Par ailleurs, en Indonésie et en Malaisie, le manque d’eau semble commencer à avoir un impact sur les rendements des palmiers, plus sévèrement dans les plantations malaisiennes. En effet, les pluies cumulées depuis le début d'avril sont nettement inférieures à la normale sur une partie de ces territoires. Cela a entraîné à la hausse le cours de l’huile de palme. Celui de l’huile de colza a également nettement progressé (+70 €/t en une semaine) et il est désormais coté à 900 €/t Fob Rotterdam.
Le tourteau plonge
À contre-courant du reste des prix du complexe oléagineux, et malgré le rebond des prix du soja à Chicago, le prix du tourteau de soja recule encore, et s’effondre de presque 30 €/t à Montoir cette semaine. Il s’établit à 457 €/t, son niveau le plus bas depuis la fin de décembre 2021.
La faible demande animale en France, affectée par un cheptel porcin en déclin, et par des populations de volailles nettement réduites par la grippe aviaire, pèse sur les prix. Par ailleurs, la production de tourteaux de soja rebondit légèrement, grâce à l’amélioration des marges de trituration du soja enregistrée au début du printemps.
Cela avait conduit les triturateurs à repositionner le soja dans leurs usines sur la fin de campagne de 2022-2023. Cependant, la demande est inférieure à l’offre, d’autant plus que le tourteau de soja n’est pas attractif dans les rations animales, avec une forte concurrence des céréales, des tourteaux concurrents, et du pois fourrager.

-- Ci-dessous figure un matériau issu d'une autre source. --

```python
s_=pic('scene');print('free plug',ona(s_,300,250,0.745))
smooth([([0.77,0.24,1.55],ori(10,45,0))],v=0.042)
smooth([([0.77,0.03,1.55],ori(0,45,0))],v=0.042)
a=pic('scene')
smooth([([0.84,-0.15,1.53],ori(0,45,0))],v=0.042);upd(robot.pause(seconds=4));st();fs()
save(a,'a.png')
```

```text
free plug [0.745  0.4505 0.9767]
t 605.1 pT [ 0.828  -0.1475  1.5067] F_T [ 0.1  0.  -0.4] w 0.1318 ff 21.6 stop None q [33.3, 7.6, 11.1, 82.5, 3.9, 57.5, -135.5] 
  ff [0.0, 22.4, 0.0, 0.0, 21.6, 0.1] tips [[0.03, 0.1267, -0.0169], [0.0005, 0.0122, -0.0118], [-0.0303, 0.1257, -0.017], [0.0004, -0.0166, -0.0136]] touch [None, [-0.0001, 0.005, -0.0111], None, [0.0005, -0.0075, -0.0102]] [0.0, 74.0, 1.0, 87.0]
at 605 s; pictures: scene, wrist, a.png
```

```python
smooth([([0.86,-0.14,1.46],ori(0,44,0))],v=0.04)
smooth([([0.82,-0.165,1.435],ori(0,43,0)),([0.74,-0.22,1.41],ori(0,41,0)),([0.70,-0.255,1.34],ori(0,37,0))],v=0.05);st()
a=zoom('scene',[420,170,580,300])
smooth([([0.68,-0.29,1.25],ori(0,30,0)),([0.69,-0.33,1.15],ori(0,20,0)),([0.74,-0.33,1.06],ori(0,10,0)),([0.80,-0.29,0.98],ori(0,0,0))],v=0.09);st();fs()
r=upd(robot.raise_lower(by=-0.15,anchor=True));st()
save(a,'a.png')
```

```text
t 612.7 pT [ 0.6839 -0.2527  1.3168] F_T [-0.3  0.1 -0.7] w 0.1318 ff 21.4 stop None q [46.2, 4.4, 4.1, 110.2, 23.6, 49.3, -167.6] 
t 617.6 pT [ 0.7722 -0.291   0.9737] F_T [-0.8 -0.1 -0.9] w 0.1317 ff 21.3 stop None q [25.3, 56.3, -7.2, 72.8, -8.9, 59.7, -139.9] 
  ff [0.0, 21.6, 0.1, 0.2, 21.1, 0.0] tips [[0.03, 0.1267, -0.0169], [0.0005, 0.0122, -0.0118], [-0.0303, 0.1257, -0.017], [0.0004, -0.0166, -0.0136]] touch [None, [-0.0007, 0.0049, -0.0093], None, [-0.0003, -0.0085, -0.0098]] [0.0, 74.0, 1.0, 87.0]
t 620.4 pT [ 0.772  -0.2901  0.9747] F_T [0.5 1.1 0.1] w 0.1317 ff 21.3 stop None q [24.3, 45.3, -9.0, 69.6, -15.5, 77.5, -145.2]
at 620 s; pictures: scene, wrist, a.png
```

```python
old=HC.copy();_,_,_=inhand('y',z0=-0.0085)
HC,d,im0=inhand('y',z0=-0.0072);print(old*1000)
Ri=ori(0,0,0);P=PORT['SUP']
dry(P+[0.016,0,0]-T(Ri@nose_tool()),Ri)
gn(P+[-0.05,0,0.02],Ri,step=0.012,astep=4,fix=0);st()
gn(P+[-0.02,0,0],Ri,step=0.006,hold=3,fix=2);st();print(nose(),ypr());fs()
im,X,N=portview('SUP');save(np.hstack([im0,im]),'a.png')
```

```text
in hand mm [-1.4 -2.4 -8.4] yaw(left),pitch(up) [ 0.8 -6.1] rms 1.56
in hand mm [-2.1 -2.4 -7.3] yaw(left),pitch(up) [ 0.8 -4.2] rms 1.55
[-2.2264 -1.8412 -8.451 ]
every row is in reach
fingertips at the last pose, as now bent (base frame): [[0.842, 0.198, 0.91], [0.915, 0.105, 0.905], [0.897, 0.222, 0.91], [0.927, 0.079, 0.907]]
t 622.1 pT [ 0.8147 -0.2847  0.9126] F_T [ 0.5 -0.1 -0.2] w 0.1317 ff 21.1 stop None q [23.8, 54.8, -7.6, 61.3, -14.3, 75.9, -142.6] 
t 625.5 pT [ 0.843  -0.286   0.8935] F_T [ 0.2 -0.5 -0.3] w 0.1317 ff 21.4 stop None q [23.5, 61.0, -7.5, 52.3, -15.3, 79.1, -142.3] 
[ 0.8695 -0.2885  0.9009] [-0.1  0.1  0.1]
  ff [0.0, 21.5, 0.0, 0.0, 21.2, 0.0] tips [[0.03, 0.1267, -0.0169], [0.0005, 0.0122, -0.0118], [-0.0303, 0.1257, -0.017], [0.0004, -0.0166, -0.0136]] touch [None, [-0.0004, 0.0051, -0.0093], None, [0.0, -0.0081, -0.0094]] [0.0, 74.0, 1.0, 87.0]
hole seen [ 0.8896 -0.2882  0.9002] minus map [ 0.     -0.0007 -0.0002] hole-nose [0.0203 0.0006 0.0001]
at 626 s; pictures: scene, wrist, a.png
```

Les exportations de tourteaux de soja du Brésil sont par ailleurs très dynamiques, avec des envois qui sont passés de 1,7 million de tonnes (Mt) en avril, à 2,3 millions de tonnes en mai, et qui pourraient grimper à 2,5 millions de tonnes en juin (selon les prévisions de l’ANEC, l’Association nationale des exportateurs de céréales du Brésil). Les disponibilités brésiliennes permettent un approvisionnement confortable du marché mondial, ce qui pèse aussi sur les prix européens.
A suivre : renouvellement ou non du corridor maritime en Ukraine, conditions climatiques en Europe, Amérique du Nord, Australie et Asie du Sud-Est (céréales, soja, canola, huile de palme), avancée des récoltes de céréales en Europe, prix du pétrole, contexte économique mondial.